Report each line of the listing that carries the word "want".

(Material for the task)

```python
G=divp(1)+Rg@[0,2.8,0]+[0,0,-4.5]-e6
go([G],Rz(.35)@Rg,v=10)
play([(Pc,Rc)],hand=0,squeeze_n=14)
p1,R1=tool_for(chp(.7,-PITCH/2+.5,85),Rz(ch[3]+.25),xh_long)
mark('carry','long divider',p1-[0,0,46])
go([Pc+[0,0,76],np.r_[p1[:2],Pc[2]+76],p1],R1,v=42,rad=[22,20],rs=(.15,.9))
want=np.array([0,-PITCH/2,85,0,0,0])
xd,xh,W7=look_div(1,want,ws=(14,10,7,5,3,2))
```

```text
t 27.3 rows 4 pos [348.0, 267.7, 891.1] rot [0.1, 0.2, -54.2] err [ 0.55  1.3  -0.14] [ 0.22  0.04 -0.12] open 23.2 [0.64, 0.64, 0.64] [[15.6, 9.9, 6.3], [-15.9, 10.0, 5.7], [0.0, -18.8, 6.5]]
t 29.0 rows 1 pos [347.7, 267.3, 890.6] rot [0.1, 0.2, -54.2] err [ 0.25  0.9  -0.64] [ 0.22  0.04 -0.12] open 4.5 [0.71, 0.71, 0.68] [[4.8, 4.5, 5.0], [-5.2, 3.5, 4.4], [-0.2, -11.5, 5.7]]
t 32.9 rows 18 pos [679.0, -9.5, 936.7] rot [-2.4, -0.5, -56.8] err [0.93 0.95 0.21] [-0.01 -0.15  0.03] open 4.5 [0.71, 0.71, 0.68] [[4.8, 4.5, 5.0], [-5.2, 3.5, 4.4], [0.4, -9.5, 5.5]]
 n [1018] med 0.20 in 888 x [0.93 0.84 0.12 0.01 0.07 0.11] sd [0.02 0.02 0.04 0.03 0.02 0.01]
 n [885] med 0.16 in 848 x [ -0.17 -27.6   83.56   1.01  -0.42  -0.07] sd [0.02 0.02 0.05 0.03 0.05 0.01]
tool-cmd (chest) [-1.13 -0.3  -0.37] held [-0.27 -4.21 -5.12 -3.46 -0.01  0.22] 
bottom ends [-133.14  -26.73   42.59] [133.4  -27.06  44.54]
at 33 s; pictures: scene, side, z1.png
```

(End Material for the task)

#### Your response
want=np.array([0,-PITCH/2,85,0,0,0])
xd,xh,W7=look_div(1,want,ws=(14,10,7,5,3,2))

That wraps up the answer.